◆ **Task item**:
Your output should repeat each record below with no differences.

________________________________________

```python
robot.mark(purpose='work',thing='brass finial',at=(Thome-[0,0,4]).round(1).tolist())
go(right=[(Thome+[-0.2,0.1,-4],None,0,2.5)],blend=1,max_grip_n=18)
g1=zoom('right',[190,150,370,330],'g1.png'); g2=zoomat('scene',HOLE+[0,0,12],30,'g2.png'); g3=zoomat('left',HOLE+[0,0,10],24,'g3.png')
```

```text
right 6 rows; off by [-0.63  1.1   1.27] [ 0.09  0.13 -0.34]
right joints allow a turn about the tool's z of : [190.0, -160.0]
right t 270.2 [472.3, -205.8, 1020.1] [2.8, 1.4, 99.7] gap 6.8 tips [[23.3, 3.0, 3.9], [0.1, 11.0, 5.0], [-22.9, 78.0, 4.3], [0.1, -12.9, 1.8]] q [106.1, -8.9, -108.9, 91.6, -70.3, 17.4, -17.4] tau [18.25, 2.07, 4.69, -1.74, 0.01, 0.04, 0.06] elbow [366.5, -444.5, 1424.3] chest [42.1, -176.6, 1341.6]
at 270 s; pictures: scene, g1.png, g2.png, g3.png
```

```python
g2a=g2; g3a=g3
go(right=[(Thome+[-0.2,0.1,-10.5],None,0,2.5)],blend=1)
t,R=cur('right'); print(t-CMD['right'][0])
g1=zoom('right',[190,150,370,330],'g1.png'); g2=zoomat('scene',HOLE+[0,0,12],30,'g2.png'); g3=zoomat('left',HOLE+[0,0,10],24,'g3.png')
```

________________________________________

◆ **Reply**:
```python
robot.mark(purpose='work',thing='brass finial',at=(Thome-[0,0,4]).round(1).tolist())
go(right=[(Thome+[-0.2,0.1,-4],None,0,2.5)],blend=1,max_grip_n=18)
g1=zoom('right',[190,150,370,330],'g1.png'); g2=zoomat('scene',HOLE+[0,0,12],30,'g2.png'); g3=zoomat('left',HOLE+[0,0,10],24,'g3.png')
```

```text
right 6 rows; off by [-0.63  1.1   1.27] [ 0.09  0.13 -0.34]
right joints allow a turn about the tool's z of : [190.0, -160.0]
right t 270.2 [472.3, -205.8, 1020.1] [2.8, 1.4, 99.7] gap 6.8 tips [[23.3, 3.0, 3.9], [0.1, 11.0, 5.0], [-22.9, 78.0, 4.3], [0.1, -12.9, 1.8]] q [106.1, -8.9, -108.9, 91.6, -70.3, 17.4, -17.4] tau [18.25, 2.07, 4.69, -1.74, 0.01, 0.04, 0.06] elbow [366.5, -444.5, 1424.3] chest [42.1, -176.6, 1341.6]
at 270 s; pictures: scene, g1.png, g2.png, g3.png
```

```python
g2a=g2; g3a=g3
go(right=[(Thome+[-0.2,0.1,-10.5],None,0,2.5)],blend=1)
t,R=cur('right'); print(t-CMD['right'][0])
g1=zoom('right',[190,150,370,330],'g1.png'); g2=zoomat('scene',HOLE+[0,0,12],30,'g2.png'); g3=zoomat('left',HOLE+[0,0,10],24,'g3.png')
```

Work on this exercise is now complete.